4 illustrates forming a protective layer 110. After the insulating layer 108 is formed as described above, the protective layer 110 is formed by depositing a P-SiN film or a P-SiON film by HDP-CVD. In this case, when argon gas is used as the plasma source when performing the HDP-CVD process, not only electrostatic-induced damage to the film due to self-biasing occurs but also the film thickness uniformity is ± 5% or more (for large diameter wafers with a diameter of 150 mm or more), which is considerably bad. Therefore, in the present invention, when performing the HDP-CVD process for forming the protective layer 110, the thickness uniformity is lowered to ± 5% or less by using oxygen gas as a plasma source instead of argon gas. At this time, oxygen ions are sputter-etched to form an oxide film such as SiO ₂ .
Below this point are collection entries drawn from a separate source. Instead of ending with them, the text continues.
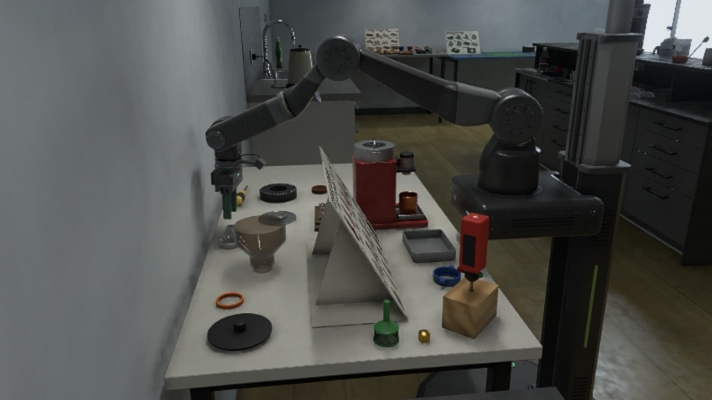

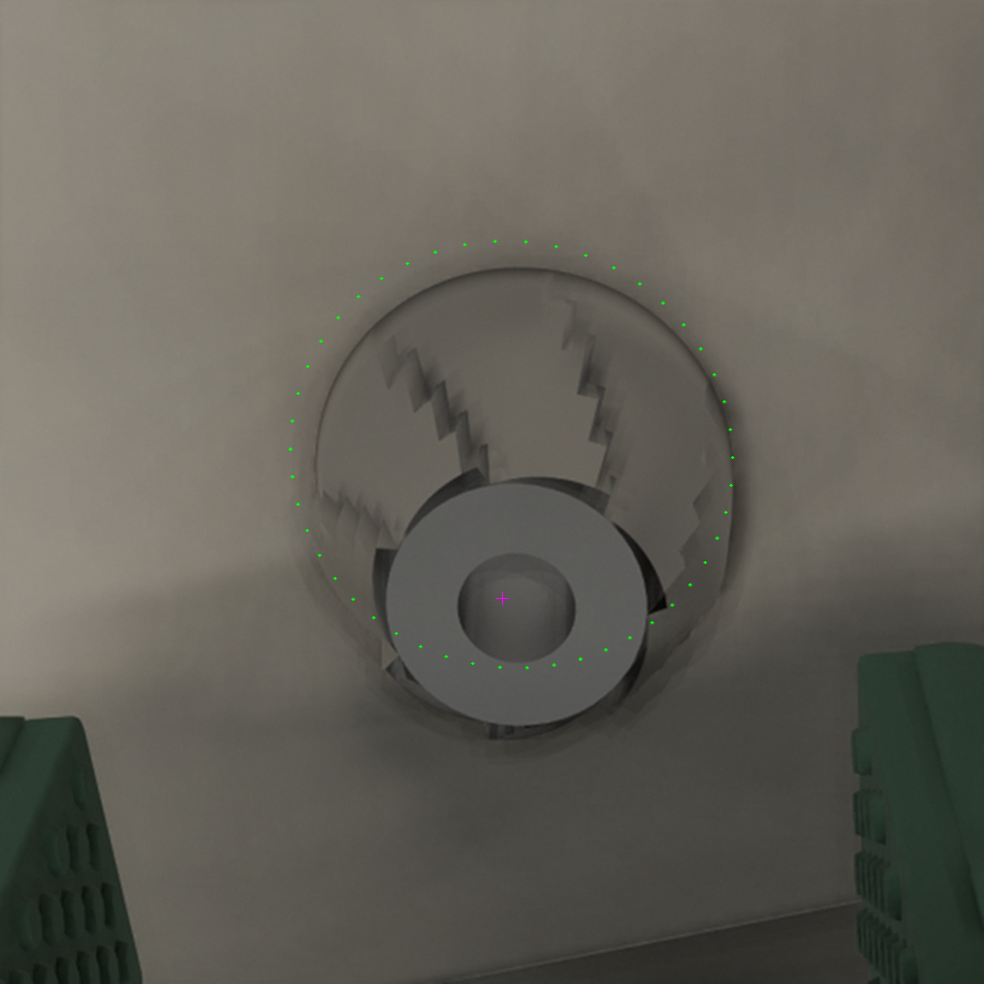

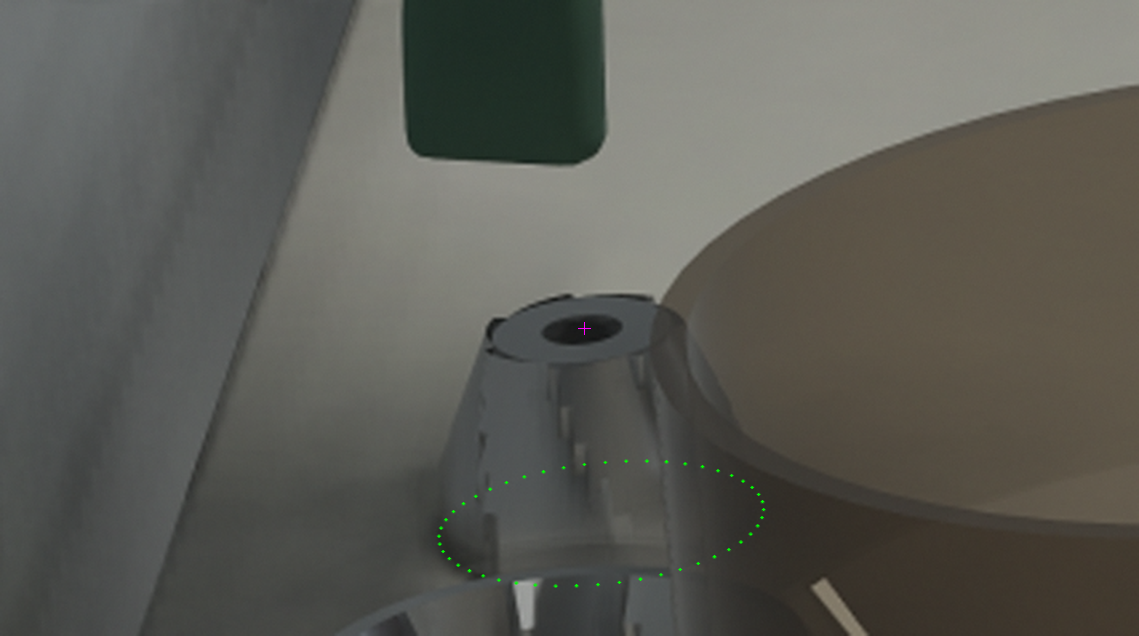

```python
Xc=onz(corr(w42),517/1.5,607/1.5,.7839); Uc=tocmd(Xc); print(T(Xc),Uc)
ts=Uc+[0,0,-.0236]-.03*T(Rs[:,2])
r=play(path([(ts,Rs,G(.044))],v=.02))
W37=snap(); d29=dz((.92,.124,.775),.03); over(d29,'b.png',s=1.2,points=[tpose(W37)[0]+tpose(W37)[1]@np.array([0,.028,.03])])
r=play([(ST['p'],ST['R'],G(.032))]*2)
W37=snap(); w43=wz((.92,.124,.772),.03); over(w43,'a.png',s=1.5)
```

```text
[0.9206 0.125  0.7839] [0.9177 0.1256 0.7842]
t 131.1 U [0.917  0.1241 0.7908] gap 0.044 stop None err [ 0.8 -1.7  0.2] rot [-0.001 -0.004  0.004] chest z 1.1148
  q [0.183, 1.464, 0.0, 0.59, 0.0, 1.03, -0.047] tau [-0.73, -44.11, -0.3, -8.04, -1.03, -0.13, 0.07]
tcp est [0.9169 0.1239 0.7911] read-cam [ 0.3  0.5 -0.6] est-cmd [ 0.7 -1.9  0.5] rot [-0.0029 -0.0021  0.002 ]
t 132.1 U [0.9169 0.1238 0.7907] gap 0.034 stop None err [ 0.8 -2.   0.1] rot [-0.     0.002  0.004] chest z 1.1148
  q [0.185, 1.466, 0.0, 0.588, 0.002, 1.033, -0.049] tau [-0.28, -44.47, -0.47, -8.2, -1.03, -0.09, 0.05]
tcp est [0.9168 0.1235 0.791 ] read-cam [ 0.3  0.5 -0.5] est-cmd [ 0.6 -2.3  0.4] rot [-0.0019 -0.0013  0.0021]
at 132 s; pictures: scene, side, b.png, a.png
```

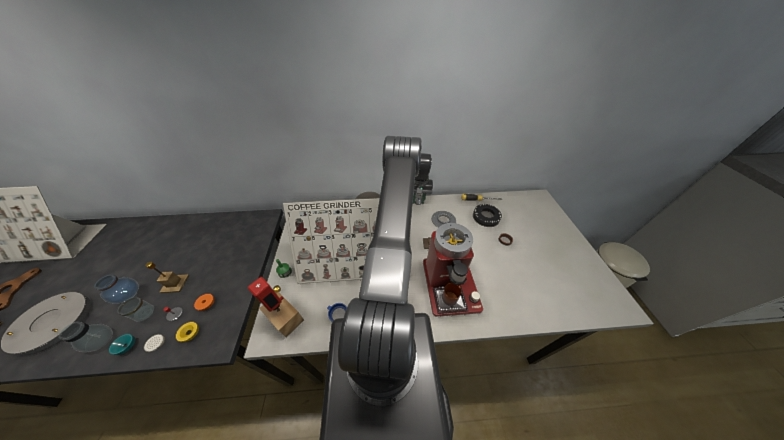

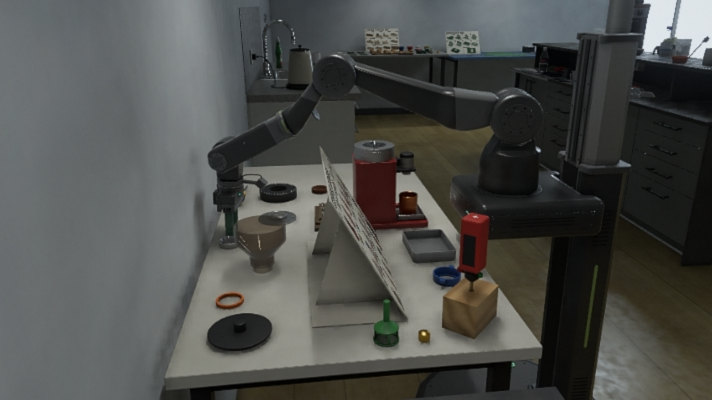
When the HDP-CVD process is performed in this manner, the protective layer 110 flattened without voids can be obtained as shown in FIG. 4.

As described above, according to the present invention, after the insulating layer is formed on the metal layer by the HDP-CVD method to suppress the generation of voids, the upper part of the insulating layer by the HDP-CVD method using oxygen gas as the plasma source. To form a protective layer. Therefore, since voids do not occur and thickness uniformity is lowered to ± 5% or less, a protective layer having improved flatness can be obtained, and cracks and metal openings can be prevented.

As described above, although described with reference to a preferred embodiment of the present invention, those skilled in the art will be variously modified without departing from the spirit and scope of the invention described in the claims below. And can be changed.

Claims (3)

Forming a second metal layer on top of the semiconductor substrate on which at least one first metal line is formed; Patterning the second metal layer to form a second metal line; Forming an insulating layer on the resultant material on which the second metal line is formed by high density plasma chemical vapor deposition; And And forming a protective layer on the insulating layer by a high density plasma chemical vapor deposition using an oxygen plasma source. The method of claim 1, wherein the insulating layer is formed of SiO ₂ or P-TEOS. The method of manufacturing a semiconductor device according to claim 1, wherein the protective layer is formed of either SiON or SiN.